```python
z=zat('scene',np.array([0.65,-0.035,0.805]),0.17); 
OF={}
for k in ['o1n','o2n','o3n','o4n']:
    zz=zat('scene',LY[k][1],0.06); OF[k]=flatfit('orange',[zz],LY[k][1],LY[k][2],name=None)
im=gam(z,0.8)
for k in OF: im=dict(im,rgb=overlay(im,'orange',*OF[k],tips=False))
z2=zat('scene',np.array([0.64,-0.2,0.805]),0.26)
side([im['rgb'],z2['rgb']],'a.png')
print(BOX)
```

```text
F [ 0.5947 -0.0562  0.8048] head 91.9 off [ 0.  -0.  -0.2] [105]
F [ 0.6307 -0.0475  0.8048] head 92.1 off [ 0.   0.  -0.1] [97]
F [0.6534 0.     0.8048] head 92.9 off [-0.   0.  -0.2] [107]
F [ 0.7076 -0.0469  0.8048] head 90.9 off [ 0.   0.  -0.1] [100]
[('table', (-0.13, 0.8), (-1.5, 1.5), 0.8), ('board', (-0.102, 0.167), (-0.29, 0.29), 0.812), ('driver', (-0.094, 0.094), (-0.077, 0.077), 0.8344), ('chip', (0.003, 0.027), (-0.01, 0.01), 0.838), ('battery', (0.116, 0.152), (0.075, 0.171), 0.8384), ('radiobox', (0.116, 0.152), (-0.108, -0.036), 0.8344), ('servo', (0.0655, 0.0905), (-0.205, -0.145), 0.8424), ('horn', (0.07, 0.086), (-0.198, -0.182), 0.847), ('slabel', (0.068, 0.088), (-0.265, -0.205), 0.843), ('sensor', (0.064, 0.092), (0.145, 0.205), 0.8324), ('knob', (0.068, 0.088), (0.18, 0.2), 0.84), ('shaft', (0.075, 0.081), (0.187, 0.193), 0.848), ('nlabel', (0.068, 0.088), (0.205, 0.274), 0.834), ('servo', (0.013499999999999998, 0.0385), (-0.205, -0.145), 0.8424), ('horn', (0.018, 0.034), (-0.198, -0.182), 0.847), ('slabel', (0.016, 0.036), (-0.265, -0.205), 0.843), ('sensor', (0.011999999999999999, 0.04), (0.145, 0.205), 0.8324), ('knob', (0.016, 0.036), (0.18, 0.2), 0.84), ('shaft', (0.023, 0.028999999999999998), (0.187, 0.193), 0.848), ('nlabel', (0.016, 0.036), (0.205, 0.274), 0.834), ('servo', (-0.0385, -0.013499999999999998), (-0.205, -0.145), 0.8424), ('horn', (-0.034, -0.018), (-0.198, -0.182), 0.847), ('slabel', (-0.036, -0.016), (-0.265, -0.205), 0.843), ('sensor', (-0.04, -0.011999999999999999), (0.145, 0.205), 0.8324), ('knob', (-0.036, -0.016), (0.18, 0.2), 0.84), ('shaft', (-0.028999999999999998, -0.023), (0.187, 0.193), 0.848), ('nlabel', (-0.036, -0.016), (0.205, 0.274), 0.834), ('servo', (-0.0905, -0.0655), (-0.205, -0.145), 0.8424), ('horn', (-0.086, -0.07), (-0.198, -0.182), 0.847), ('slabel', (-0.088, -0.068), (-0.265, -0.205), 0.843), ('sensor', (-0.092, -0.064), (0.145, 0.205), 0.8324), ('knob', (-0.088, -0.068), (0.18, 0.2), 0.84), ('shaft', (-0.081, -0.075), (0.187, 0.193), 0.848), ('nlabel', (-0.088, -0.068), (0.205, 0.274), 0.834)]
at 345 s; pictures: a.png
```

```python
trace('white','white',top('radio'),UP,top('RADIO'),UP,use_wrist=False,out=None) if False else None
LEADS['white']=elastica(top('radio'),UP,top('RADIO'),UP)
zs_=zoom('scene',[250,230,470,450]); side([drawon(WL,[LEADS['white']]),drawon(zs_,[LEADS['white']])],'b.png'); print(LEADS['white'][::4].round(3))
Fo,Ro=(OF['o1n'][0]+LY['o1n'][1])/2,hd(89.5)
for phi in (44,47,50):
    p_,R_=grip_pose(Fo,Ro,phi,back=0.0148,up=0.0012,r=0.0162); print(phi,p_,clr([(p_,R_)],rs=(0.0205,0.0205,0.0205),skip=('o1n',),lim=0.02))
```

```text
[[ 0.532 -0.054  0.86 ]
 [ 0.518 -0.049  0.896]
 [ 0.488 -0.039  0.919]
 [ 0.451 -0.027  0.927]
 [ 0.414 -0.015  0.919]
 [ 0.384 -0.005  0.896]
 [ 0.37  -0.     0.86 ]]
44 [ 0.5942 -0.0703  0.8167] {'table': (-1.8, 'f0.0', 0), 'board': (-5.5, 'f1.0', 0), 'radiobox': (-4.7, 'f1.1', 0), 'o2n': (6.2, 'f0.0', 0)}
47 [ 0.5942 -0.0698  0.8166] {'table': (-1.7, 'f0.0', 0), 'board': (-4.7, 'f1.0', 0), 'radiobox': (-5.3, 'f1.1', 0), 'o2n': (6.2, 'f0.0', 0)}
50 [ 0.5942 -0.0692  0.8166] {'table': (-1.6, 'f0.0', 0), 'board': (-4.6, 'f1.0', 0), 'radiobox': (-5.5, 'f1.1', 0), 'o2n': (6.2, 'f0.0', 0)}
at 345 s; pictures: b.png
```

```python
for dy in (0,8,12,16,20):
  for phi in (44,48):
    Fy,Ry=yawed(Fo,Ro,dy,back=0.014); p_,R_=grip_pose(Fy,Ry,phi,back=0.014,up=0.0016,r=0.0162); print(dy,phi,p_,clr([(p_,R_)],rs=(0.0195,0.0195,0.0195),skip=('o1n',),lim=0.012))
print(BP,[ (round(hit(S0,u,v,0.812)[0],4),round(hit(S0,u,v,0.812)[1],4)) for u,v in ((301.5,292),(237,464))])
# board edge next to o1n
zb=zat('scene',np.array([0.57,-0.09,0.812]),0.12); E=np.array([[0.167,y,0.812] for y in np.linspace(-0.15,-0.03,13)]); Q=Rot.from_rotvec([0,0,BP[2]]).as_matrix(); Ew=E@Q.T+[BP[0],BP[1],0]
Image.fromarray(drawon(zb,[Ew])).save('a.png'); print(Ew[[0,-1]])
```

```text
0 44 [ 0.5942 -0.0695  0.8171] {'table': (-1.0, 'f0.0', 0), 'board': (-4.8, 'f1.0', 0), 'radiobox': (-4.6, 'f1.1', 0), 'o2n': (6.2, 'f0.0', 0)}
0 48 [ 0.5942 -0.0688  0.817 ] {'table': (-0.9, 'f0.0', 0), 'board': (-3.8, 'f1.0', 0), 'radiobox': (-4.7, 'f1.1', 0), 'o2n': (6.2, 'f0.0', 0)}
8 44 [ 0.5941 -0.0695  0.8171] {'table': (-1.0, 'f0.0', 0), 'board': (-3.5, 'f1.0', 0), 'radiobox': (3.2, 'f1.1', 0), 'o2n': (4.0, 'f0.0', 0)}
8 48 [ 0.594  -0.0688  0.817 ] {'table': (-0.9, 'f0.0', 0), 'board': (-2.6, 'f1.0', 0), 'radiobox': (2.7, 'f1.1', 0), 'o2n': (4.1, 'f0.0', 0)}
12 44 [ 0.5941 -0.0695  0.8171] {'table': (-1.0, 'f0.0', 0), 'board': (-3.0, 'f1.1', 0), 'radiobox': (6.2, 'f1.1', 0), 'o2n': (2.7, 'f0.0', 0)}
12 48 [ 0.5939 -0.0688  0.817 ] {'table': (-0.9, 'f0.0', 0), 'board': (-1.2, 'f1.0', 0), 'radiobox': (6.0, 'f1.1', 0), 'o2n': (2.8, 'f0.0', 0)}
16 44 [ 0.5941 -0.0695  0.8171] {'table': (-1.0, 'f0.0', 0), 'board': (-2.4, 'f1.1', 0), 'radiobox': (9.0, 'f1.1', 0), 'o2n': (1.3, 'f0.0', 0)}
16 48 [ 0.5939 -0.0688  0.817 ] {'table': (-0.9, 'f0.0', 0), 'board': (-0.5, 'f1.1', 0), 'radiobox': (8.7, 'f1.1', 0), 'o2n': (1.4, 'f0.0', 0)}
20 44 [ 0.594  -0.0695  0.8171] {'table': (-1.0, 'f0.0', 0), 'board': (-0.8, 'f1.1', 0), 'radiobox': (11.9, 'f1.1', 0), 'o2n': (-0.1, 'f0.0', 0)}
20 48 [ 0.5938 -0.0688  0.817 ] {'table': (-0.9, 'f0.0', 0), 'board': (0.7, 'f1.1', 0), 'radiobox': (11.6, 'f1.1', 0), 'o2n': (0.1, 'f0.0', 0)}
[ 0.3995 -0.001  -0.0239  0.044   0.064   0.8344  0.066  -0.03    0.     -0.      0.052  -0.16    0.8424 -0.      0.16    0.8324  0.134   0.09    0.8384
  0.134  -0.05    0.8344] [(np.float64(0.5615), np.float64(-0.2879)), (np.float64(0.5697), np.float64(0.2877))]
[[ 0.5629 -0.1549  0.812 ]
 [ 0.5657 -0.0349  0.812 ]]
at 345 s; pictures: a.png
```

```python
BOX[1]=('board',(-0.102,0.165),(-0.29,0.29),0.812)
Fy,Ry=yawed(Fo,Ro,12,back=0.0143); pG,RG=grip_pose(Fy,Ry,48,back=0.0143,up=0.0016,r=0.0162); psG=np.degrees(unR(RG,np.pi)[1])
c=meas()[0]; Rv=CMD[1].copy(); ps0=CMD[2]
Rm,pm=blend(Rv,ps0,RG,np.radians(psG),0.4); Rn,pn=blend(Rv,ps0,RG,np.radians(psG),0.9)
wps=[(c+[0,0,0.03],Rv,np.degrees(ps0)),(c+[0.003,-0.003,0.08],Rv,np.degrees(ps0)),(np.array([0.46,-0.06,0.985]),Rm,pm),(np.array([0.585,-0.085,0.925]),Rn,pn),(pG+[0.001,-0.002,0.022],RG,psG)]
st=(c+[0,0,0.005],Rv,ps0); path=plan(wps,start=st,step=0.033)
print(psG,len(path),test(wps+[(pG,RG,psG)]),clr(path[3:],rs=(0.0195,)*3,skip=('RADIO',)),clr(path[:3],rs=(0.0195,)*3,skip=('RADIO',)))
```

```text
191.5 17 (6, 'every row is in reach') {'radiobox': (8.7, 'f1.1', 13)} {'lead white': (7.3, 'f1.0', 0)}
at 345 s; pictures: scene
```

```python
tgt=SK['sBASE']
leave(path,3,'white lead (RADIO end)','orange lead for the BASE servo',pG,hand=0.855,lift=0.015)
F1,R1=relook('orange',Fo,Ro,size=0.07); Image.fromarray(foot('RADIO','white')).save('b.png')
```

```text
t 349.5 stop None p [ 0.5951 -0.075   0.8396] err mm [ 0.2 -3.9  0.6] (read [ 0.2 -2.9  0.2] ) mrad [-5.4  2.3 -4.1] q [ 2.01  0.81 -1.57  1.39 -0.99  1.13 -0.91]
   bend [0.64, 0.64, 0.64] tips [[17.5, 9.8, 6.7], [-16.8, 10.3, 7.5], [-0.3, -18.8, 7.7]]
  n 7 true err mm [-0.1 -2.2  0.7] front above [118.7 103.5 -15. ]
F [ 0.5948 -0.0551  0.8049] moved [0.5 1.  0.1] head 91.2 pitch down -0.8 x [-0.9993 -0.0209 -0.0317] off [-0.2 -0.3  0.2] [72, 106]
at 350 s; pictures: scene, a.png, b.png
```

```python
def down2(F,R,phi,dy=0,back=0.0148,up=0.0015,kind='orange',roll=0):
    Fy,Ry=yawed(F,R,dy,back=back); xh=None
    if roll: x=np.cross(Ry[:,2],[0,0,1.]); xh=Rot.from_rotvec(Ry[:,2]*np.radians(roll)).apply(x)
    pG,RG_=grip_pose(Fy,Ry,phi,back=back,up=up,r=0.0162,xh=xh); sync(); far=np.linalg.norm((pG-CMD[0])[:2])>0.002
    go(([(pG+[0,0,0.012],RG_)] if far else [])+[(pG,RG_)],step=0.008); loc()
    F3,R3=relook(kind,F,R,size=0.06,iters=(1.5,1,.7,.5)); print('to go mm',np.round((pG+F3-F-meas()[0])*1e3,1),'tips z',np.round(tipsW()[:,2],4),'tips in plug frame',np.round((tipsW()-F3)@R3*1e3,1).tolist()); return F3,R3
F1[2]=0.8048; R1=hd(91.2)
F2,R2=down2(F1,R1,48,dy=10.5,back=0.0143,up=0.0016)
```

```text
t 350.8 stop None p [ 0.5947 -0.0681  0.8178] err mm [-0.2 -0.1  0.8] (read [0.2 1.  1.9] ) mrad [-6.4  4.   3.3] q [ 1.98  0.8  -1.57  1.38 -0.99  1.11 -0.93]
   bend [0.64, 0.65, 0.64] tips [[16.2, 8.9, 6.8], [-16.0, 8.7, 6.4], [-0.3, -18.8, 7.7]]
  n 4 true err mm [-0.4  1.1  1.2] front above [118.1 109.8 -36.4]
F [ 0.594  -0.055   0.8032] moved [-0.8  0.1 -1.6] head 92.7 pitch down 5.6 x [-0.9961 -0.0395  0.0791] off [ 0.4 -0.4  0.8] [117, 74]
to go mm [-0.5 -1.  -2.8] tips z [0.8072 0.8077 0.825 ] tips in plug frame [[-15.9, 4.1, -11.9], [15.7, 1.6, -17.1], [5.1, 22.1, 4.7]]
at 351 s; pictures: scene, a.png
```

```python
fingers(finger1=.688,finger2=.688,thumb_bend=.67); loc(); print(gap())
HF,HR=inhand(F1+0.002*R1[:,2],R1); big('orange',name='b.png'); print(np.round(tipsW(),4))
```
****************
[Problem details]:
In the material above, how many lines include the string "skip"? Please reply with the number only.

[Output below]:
3